Vernon Wybrow, director of the Disposal and Acquisition team at the Archives, said his team makes sure the right information is collected and the Archives has the technology to accept the information.
“The recordings we get are about a generation after they’re created, basically,” Wybrow said. “Right now the records we’re getting are a hybrid mix of paper and digital, so that’s what was created 25 years ago, that’s what we’re dealing with now.
“But if we take what’s going on now and how these recordings are being created now, it’s pretty much digital. And in 25 years, that’s the kind of thing we’ll be dealing with.
Government record keeping director Antony Moss said the Archives had consulted with government agencies on their new duties and what should be archived.
For example, he said the managed system of isolation and quarantine is brand new and something that has never been seen before, so the Archives are making sure that the Department of Business, Innovation and ‘Emploi documents everything he owes around the MIQ.
They also gave advice on things like keeping records in government buildings or the upcoming vaccine pass system.
“The rules that existed before Covid pretty much apply,” Moss said. “In today’s environment, they still make sense. But when there are areas of confusion, we offer advice to agencies. “
One area of confusion has been Zoom meetings, with agencies debating whether to keep all of the recorded video of a meeting, or just the minutes as before.

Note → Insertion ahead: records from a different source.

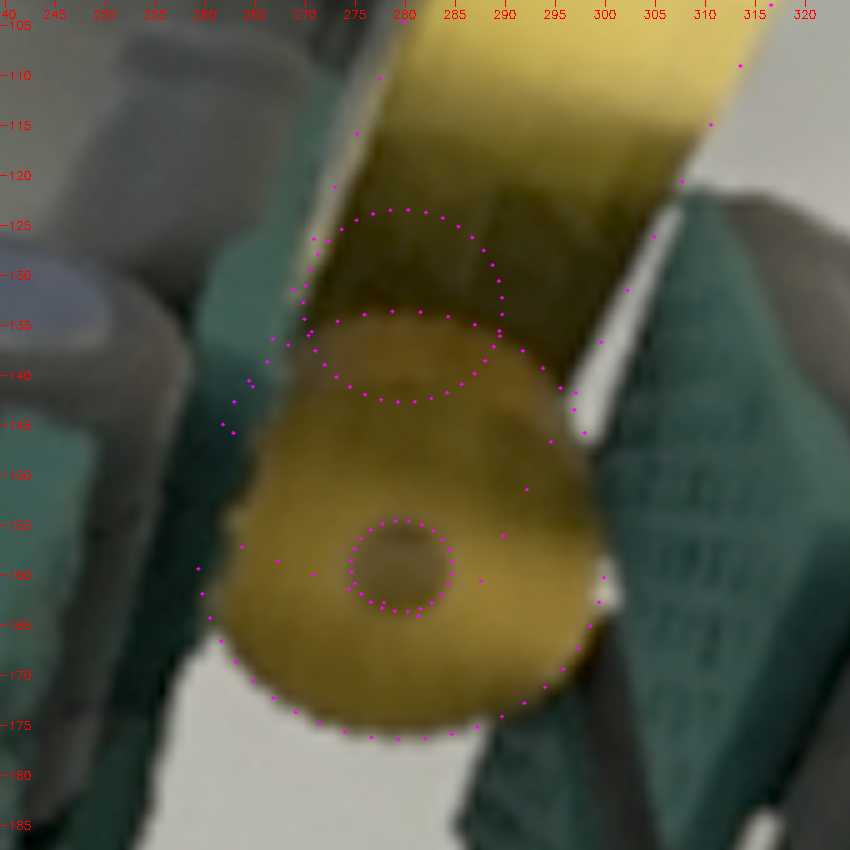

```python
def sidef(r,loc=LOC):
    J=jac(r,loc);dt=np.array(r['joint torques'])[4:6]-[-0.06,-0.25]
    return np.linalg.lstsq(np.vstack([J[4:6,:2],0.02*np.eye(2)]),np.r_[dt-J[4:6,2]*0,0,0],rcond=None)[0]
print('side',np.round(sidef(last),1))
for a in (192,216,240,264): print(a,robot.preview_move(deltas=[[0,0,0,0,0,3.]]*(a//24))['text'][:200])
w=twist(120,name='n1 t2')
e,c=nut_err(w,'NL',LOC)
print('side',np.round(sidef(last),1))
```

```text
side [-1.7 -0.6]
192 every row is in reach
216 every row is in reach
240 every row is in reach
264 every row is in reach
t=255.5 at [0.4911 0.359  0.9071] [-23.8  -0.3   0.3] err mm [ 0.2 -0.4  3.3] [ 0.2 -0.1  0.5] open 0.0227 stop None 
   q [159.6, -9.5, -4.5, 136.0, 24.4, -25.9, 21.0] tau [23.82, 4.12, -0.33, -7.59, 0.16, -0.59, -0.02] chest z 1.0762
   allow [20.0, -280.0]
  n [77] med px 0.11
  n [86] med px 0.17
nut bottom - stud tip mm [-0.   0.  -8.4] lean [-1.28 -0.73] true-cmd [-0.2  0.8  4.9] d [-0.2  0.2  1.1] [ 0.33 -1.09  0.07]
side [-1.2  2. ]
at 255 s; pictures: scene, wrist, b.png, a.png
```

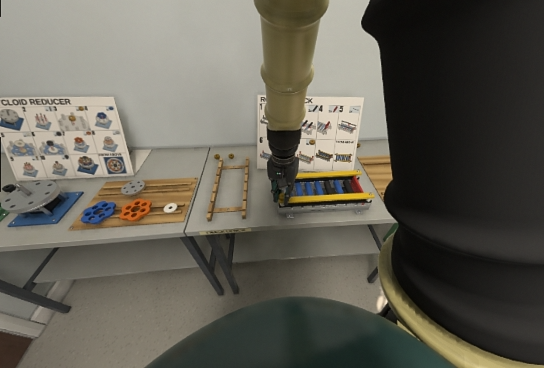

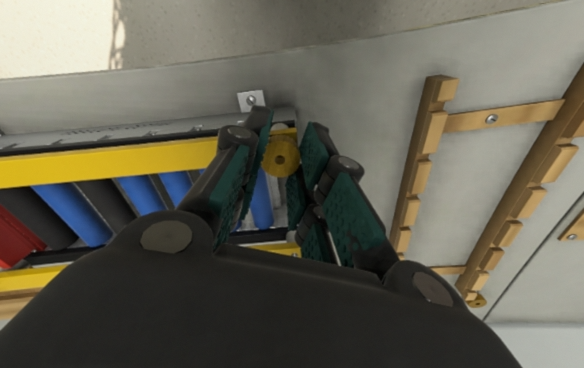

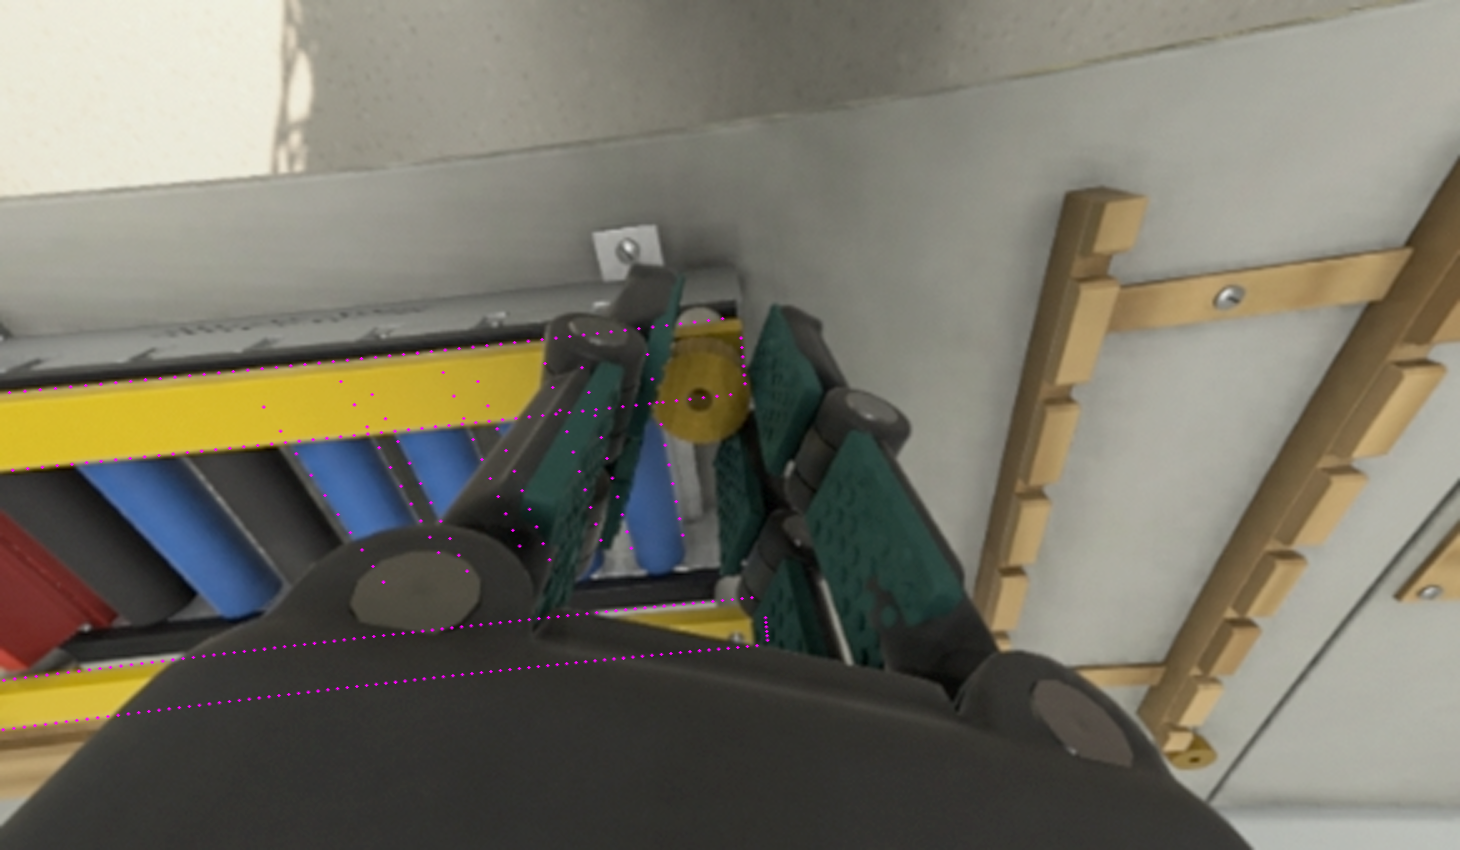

Wybrow said that in some situations the minutes and a summary are sufficient, but for larger or meaningful meetings they expect agencies to keep and archive the full video.
He said another area of interest is algorithms.
“One of the challenges we’ll face is how to make sure that an algorithm is represented accurately so that you have the context in which a decision was made,” Wybrow said.
“If you allow an algorithm to make the decisions for you, at least you need to know what the basis of the algorithm is to make that decision. “
They said agencies need to be able to explain how their algorithms work and keep that data for later review.
The Archives and the National Library also have Treaty of Waitangi obligations, but they are broader in scope for the Archives.
For example, if a treaty claim were made regarding government decision making during the pandemic and the impact of those decisions on Maori, the Archives would play a key role in providing evidence to the Crown or Maori.
Wybrow said the treaty is one of the three key principles of information retention decisions.
As for memes, unless they were used for official government business, they are unlikely to be kept in the National Archives.